Геда всегда утверждал, что зимы в Белграде во времена его студенчества были куда холоднее полярных. Белые медведи тогда бежали из Белградского зоопарка в Сибирь, чтобы немного согреться. По сравнению с девичьей светелкой в квартире госпожи Зоры Гргич, по Душановой улице, любой зимний норвежский пейзаж выглядит, как теплый уголок, шутил он. Комнатка обогревалась из кухни, где топилась углем маленькая печка, при этом госпожа Зора экономила так, словно кидала в печь бриллиантовые кольца, а не уголь.

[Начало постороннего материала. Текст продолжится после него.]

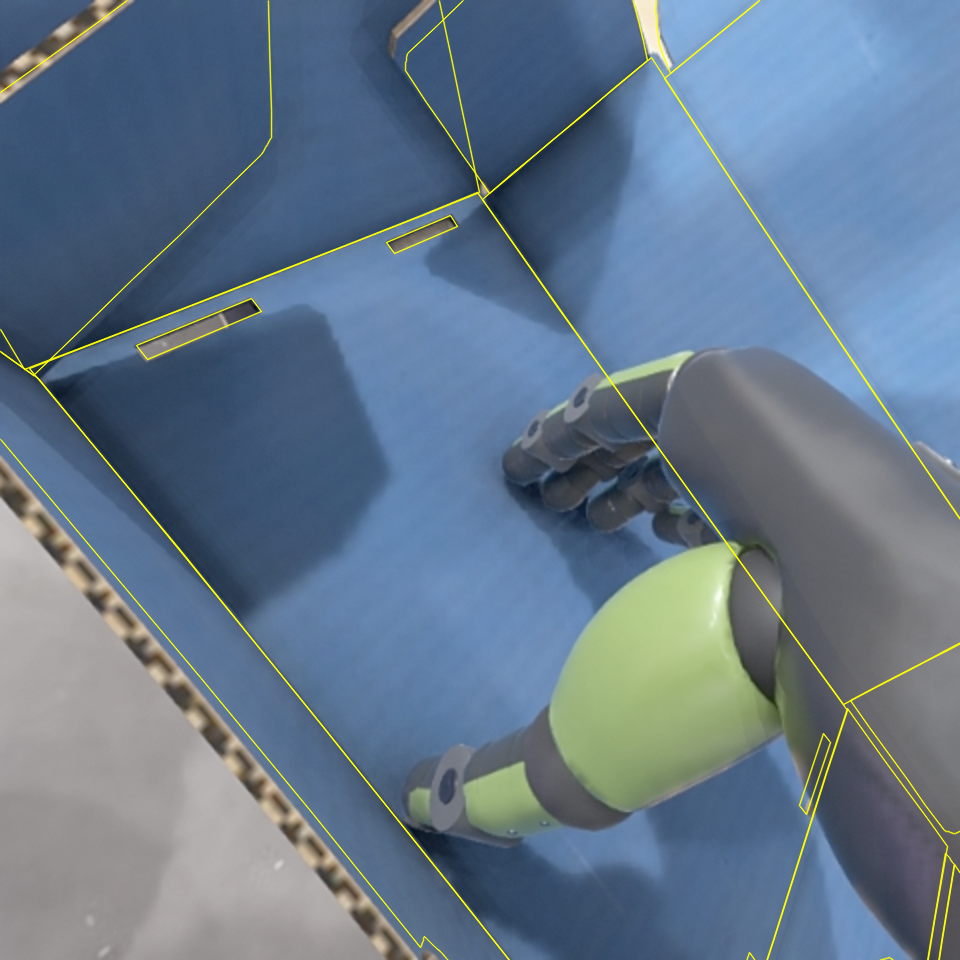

В отличие от экзаменов в Праге, к которым он готовился с радостью и большими амбициями, здесь он зубрил, словно мешки таскал, заботясь единственно о том, чтобы как можно скорее все это закончилось. Не так много было вещей, которые его по-настоящему интересовали в обширном материале, но все это надо было прочитать и запомнить. Ему стоило огромного труда и усилий оставаться в стороне от разного рода политической деятельности, которой всегда несколько остерегался. Это область, в которой он ничего не понимал и не хотел понимать, а, что важнее всего, ни к чему из того, что проповедовалось, он не испытывал ни малейшего доверия. Опыт допросов превратил его в подозрительного и осмотрительного человека.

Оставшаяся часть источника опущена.